For Susilowati, wife of a high-ranking government official, “high prices are still better as long as there is stuff to buy”. But other low-income families are looking to the future as they would doomsday — and the government’s ongoing talks with the IMF have provided little immediate hope.

“Habibie’s government should be able to curb inflation, strengthen the rupiah and restore confidence of foreign investors,” Neiss said, without saying when the Fund would disburse the next one-billion dollar tranche of aid.

Prabhakar Narvekar, special adviser to the IMF, said in Switzerland on Tuesday that the timing of further release of funds to Indonesia would depend on the country’s political situation.

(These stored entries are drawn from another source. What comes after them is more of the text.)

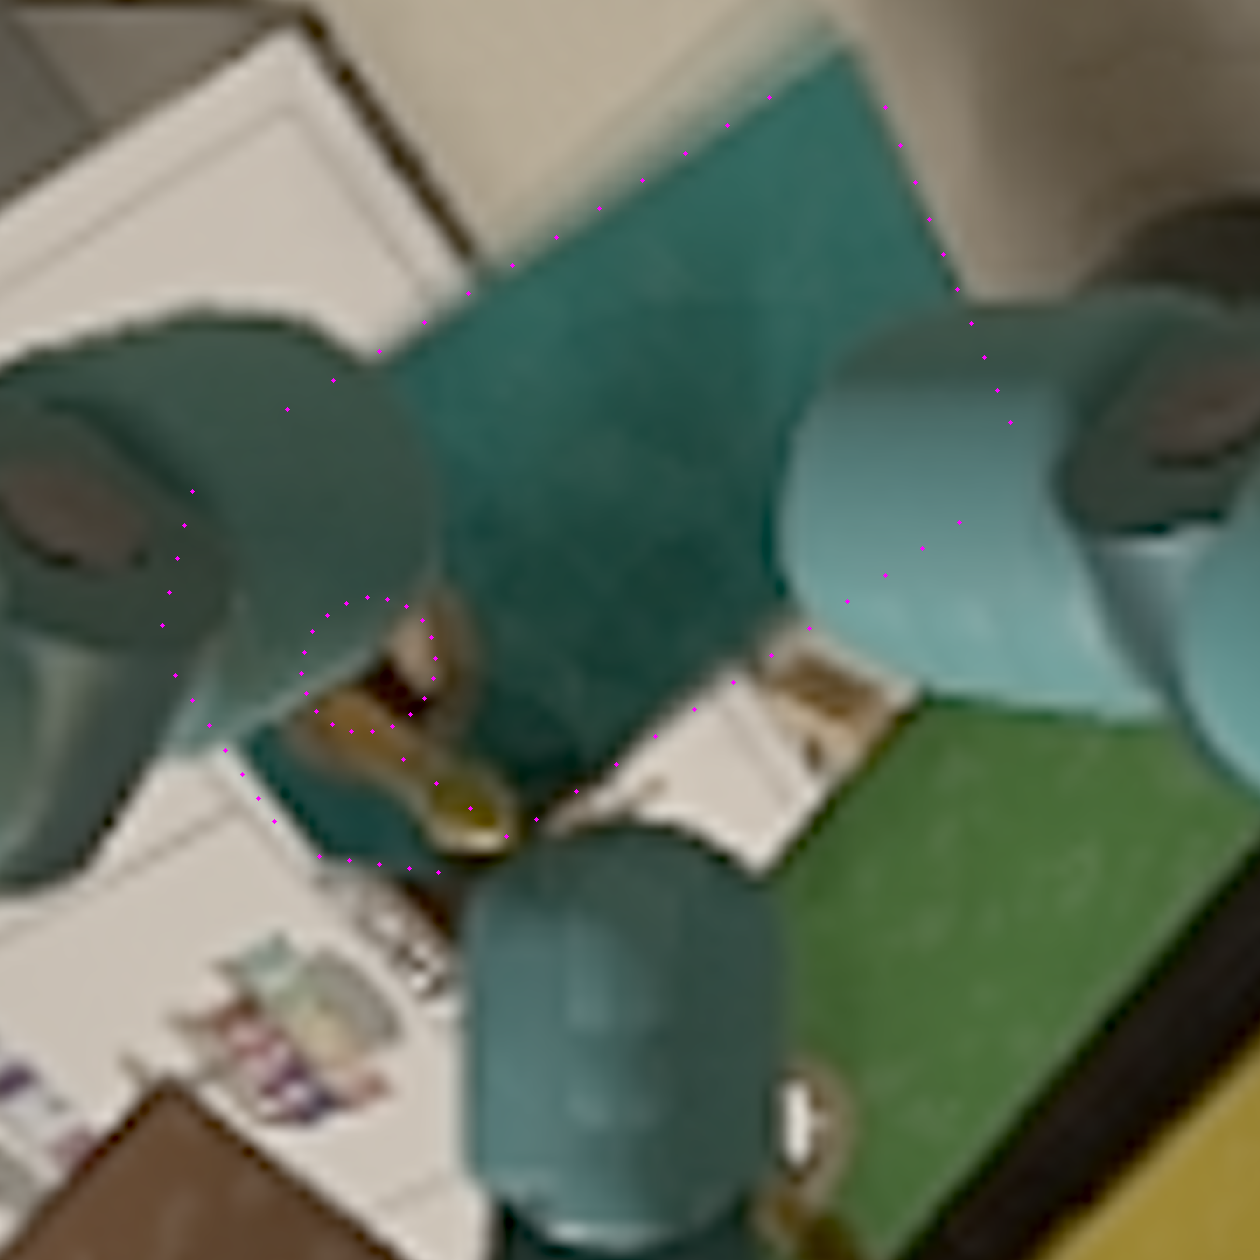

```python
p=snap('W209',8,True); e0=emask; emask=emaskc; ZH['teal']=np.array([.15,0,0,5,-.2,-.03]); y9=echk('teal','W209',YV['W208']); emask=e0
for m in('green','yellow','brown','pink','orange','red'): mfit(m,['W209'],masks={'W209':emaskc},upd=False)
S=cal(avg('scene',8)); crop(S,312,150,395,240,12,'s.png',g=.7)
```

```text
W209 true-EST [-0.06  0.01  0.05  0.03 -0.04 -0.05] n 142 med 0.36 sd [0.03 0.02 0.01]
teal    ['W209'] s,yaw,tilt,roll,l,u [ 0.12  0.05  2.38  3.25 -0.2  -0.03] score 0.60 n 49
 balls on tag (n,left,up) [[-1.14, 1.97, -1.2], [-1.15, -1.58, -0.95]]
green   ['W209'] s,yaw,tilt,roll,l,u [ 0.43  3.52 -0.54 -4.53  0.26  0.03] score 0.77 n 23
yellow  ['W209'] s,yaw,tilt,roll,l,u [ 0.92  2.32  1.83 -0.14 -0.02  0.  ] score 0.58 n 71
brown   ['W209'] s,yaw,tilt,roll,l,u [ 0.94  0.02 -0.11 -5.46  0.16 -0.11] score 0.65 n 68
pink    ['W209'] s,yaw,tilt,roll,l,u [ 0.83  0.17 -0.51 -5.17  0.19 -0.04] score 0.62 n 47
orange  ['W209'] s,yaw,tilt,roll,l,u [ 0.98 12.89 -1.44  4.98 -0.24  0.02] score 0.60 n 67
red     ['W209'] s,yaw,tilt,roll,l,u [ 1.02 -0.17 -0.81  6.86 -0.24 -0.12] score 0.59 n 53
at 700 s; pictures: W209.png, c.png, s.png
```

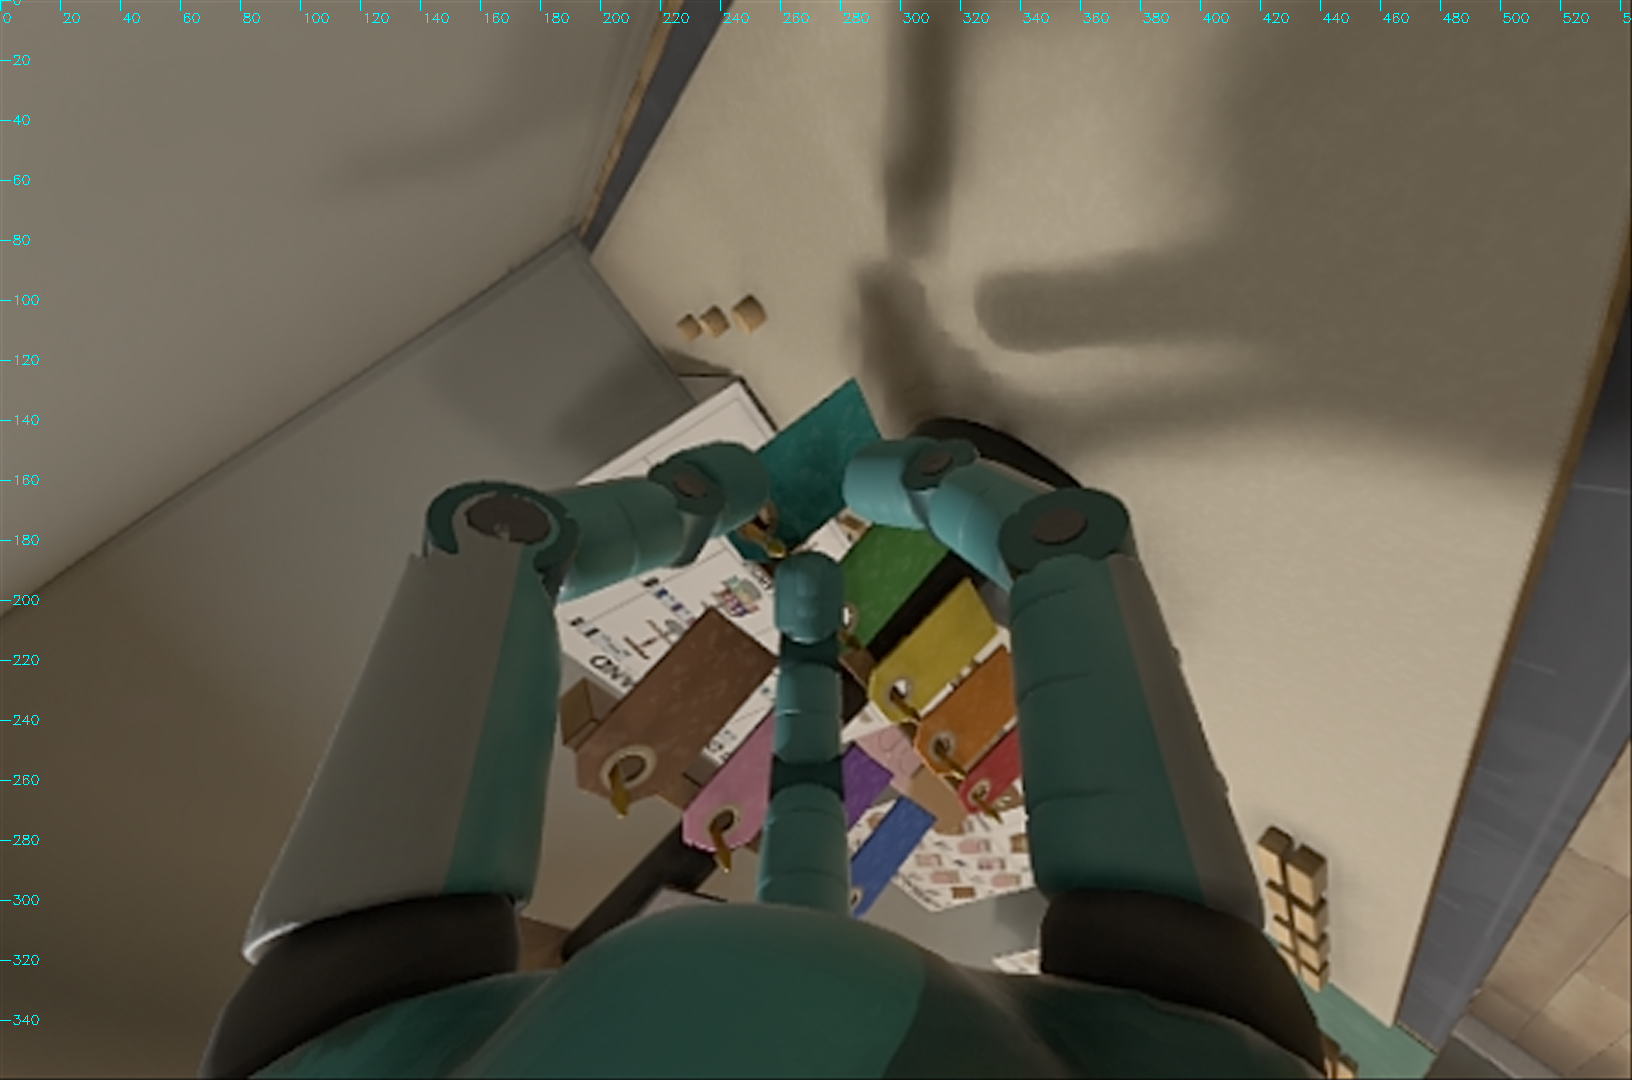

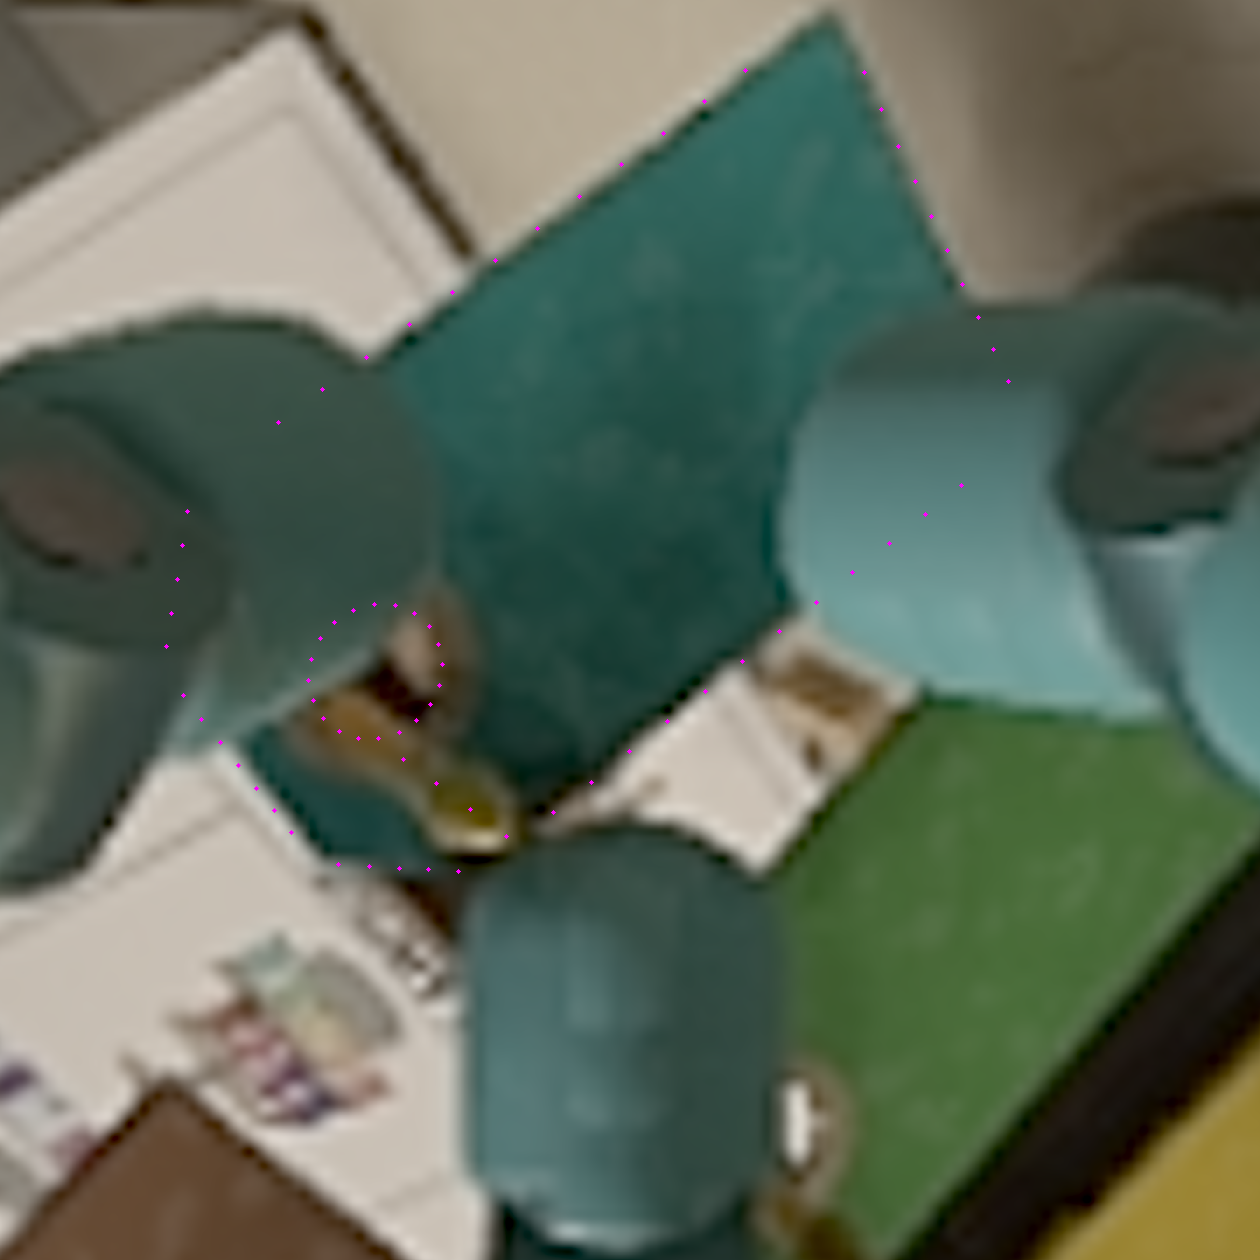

One economist said Indonesia badly needs “a lot of capital” fast, citing estimates that usable foreign reserves were down to just 7 billion dollars. But creditors and investors are waiting for political turmoil to settle and see how Habibie does.

Meantime, Indonesia welcomes whatever help its neighbours can give. Japan has pledged a donation of 500,000 tonnes of rice in early June. Taiwan is set to negotiate with Indonesia on the terms of payment for a 200,000-tonne shipment of rice.

Jakarta is scrounging around for other resources. Food and horticulture minister A M Saefuddin said the government would use funds raised from state firms’ floating of shares, originally meant to service of foreign debt, to buy food instead.

“So temporarily, the foreign debt repayment will be postponed,” he said.